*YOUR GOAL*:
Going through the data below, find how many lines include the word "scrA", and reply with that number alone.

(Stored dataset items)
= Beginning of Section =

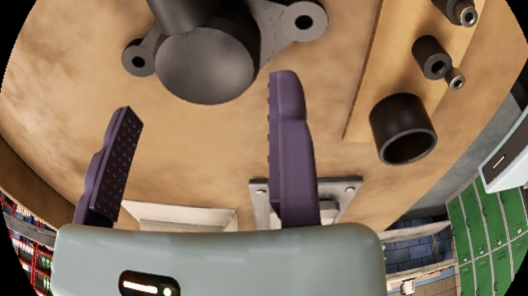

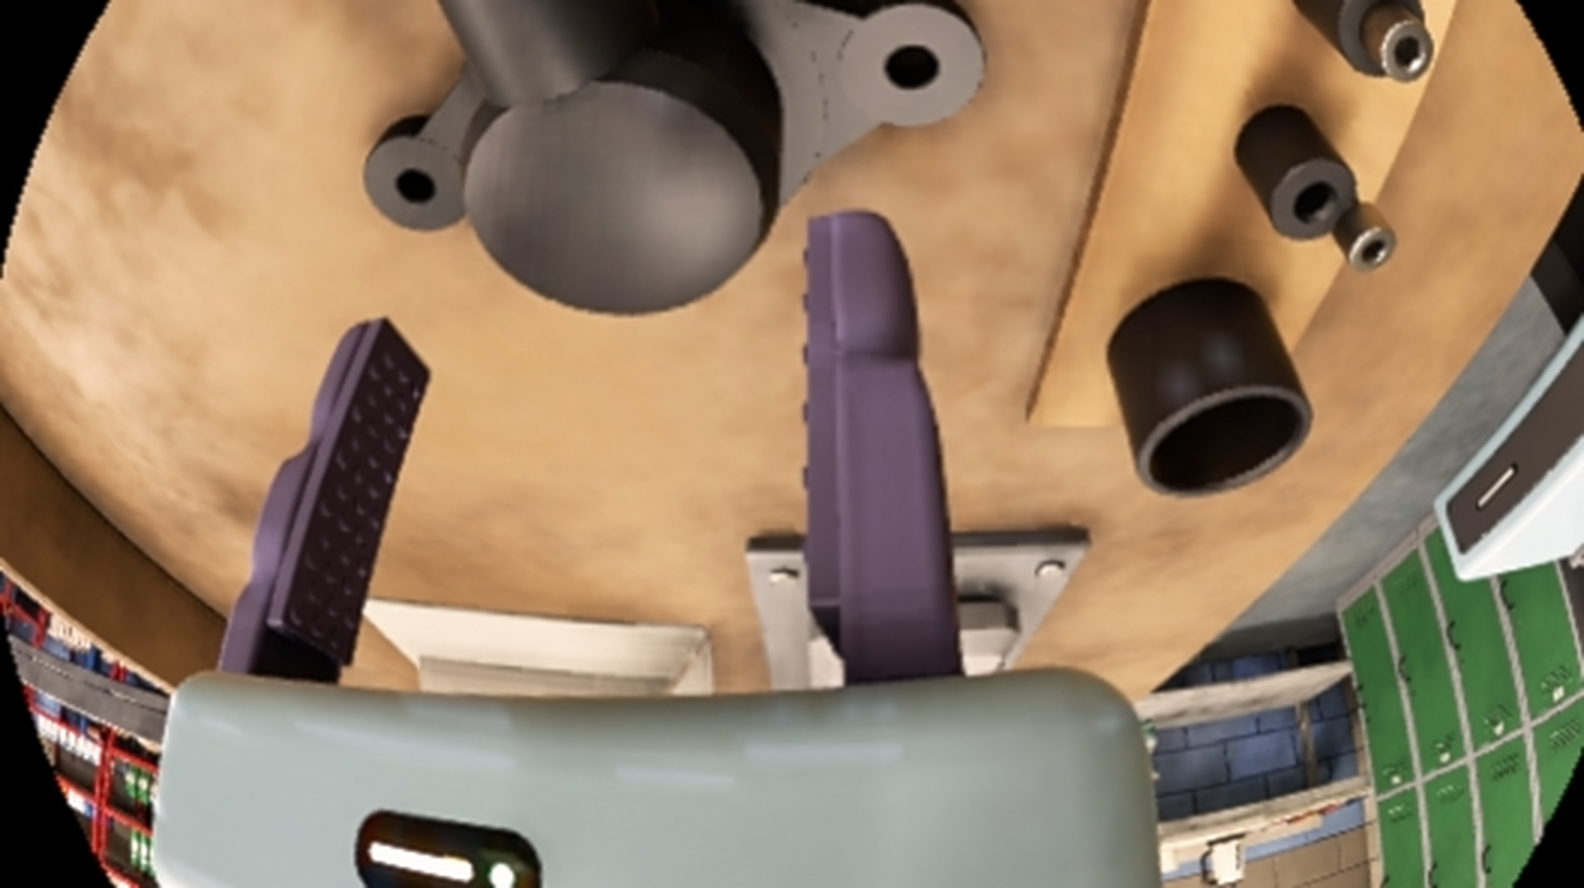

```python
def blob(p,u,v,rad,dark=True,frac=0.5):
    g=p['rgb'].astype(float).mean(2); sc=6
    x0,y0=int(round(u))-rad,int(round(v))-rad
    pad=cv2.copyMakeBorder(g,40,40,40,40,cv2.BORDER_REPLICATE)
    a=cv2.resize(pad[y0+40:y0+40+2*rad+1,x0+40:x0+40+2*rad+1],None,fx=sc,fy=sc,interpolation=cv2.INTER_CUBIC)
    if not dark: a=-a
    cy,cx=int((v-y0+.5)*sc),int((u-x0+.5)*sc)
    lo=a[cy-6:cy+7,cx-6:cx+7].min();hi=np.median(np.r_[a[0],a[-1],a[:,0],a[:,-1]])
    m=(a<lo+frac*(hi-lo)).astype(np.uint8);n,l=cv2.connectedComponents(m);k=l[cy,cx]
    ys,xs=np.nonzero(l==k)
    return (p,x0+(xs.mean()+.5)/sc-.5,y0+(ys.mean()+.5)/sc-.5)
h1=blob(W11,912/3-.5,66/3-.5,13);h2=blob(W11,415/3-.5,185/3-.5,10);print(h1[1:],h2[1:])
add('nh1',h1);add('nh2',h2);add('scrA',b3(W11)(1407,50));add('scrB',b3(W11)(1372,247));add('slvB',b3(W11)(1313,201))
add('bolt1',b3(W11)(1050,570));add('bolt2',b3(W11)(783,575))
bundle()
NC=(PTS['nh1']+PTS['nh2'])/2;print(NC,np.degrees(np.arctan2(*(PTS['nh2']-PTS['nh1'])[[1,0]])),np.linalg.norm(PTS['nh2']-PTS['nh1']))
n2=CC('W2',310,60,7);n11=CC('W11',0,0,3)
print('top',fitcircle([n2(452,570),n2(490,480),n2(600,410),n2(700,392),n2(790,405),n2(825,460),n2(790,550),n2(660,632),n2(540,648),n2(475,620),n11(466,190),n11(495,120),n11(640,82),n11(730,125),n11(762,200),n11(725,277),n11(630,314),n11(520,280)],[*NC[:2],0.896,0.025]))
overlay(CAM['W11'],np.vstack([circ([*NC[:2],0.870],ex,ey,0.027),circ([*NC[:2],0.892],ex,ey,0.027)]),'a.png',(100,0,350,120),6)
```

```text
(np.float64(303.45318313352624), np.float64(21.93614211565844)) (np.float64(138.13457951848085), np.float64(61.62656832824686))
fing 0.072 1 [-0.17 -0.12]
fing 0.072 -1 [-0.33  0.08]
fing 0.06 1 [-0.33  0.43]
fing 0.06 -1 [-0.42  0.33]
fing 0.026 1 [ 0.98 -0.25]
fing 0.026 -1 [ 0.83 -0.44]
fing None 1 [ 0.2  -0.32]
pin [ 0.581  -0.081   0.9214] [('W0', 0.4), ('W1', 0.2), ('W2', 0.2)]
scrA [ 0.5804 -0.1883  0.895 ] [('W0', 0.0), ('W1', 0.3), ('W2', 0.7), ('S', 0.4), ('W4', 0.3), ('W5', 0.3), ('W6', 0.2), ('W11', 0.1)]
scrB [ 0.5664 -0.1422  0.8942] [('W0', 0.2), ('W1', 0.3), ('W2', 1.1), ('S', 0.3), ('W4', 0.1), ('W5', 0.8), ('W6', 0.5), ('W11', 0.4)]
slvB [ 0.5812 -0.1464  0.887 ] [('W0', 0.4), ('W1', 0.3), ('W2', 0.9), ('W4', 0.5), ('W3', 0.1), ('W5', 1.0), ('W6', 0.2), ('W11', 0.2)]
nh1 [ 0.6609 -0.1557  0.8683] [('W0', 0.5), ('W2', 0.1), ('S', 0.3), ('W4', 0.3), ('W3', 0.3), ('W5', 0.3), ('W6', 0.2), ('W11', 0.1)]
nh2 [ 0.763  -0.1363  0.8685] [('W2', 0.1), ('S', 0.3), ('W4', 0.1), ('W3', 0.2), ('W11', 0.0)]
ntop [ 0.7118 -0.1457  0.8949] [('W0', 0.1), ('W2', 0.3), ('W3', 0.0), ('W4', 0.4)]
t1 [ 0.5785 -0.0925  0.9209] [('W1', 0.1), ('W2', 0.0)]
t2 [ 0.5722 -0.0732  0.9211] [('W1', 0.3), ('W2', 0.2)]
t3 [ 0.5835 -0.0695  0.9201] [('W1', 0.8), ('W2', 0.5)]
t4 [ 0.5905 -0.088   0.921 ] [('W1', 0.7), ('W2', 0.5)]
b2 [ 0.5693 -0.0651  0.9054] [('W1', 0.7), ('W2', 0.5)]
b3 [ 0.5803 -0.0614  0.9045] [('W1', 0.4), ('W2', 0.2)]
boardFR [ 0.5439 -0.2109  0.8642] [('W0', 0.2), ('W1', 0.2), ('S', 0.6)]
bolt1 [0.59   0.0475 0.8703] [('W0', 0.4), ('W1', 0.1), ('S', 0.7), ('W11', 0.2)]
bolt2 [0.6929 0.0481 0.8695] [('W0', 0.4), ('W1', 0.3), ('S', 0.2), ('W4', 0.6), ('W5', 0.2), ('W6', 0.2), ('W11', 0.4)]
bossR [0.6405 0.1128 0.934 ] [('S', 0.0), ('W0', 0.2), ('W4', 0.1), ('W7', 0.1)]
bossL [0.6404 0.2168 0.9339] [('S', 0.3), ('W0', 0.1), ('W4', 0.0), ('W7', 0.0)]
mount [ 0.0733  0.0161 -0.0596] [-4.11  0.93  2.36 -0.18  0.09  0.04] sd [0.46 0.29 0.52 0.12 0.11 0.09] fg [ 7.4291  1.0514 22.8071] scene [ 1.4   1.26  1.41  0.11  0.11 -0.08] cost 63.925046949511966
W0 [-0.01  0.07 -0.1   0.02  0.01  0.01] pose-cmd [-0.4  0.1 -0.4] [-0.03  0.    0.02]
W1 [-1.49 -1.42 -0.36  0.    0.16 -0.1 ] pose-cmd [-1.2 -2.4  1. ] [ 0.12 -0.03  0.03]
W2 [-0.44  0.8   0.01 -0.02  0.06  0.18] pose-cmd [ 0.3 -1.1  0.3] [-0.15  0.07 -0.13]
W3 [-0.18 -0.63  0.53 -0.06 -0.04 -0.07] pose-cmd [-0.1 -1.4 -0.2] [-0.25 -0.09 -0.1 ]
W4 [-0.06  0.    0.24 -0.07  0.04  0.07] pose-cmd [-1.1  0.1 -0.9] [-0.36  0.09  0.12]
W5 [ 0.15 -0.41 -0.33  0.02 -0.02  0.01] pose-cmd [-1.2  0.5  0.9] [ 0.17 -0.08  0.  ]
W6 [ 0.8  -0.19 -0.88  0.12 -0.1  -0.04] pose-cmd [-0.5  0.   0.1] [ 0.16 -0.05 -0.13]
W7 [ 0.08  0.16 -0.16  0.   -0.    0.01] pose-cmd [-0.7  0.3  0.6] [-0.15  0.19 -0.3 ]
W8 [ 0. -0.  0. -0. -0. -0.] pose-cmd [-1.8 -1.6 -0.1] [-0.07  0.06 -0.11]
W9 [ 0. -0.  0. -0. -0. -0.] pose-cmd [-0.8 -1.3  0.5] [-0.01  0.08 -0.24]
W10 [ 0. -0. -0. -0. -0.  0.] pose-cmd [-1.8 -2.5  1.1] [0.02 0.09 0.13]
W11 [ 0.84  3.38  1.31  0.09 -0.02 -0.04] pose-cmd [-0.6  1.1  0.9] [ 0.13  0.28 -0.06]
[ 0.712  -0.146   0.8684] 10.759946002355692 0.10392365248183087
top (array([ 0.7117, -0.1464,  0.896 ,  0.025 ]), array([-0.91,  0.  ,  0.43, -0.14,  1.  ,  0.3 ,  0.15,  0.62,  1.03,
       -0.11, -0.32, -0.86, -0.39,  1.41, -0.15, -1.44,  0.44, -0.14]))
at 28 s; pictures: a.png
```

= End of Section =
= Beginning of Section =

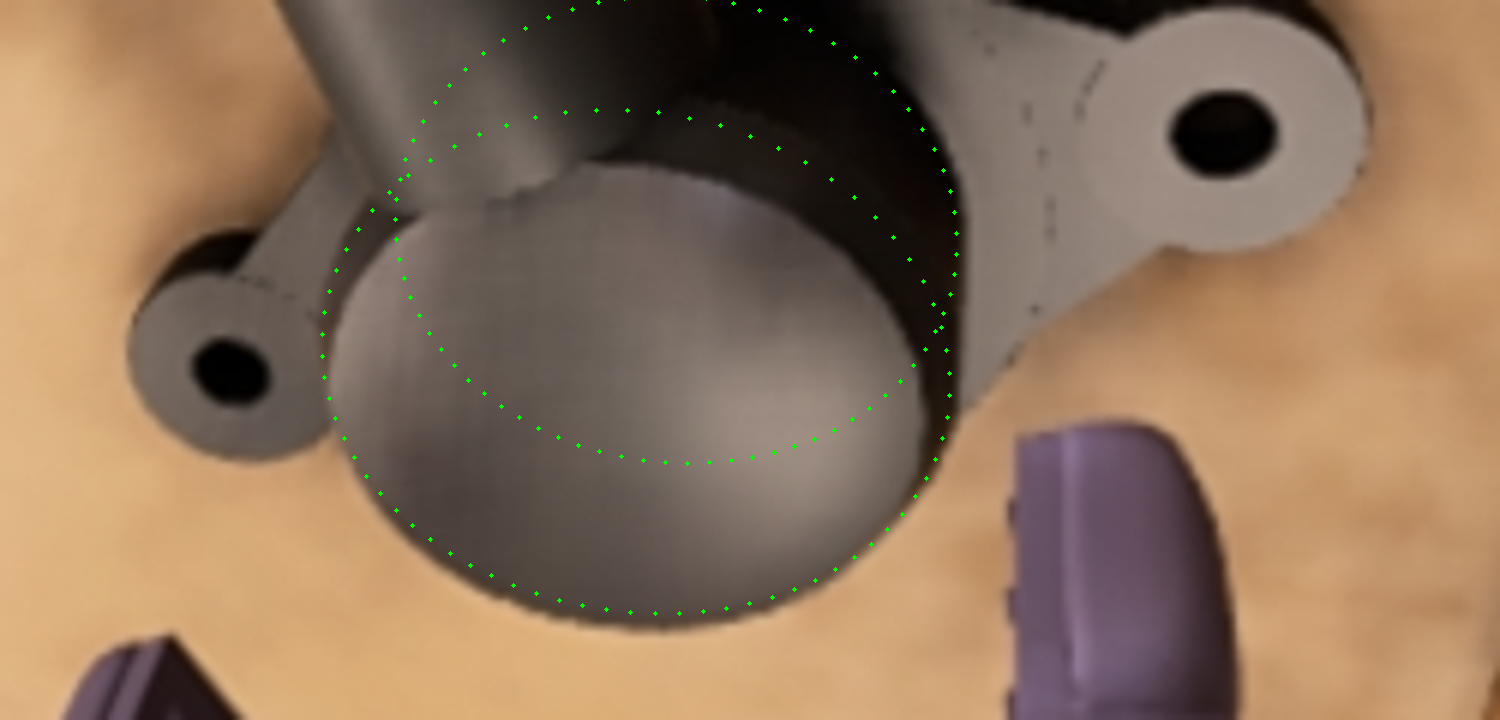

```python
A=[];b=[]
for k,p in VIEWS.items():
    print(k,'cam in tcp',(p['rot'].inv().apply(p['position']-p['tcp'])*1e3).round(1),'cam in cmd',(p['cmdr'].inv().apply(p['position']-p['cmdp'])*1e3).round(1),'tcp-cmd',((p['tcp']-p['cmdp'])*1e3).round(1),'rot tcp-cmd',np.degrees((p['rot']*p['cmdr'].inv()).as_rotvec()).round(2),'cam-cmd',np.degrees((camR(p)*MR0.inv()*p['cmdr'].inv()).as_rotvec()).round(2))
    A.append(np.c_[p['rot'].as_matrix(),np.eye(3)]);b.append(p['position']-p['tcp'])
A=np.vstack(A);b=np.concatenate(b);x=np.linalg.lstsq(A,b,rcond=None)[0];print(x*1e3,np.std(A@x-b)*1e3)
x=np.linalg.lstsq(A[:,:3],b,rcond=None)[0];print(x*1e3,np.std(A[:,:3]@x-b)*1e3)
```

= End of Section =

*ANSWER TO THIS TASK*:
2